Most parents of newborns have to learn how to navigate the sleepless nights and days.
And that is not an easy task.
Case in point…
Redditor Frosty_Care_2341 to discuss his experience and get some feedback. So naturally, he came to visit the “Am I The A**hole” (AITA) subReddit.
“AITA for refusing to go in another room so my fiancé and the baby could sleep alone?”
The Original Poster (OP) explained:
“My fiancé ‘Jen’ (29 F[emale]) just gave birth to our daughter 2 months ago.”
“She strictly breastfeeds, so as you can imagine, she gets far less sleep than I do.”
“During the day, I help with changing or holding her, but all feedings are up to Jen (the baby outright refuses a bottle- we have tried several times, but ultimately, we are both okay with this).”
“Anyways, I’m kind of an independent start-up video game developer.”
“I did make one video game 2 years ago but it honestly wasn’t that great.”
“So while I do get revenue from it, it’s definitely not much or even a liveable wage.”

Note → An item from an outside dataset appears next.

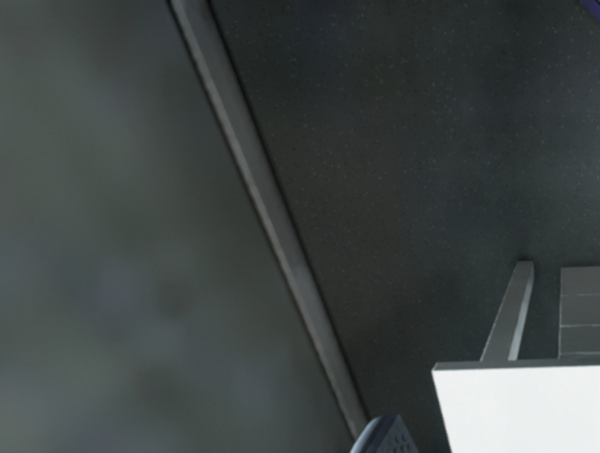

“This time around however I’m working with 4 other people and the game is turning out great.”
“I also work a 9-5.”
“But after getting home, having dinner with my fiancé, and looking after the baby for a while, I jump on and work on the game.”
“For the past 2-3 nights I have been up til 1-2 am working on the game and I have been ultra tired.”
“I snore like a maniac when I’m tired.”
“It’s super embarrassing because I truly sound like a Mack truck.”
“But yesterday the baby had her 2 months shots and she was so fussy.”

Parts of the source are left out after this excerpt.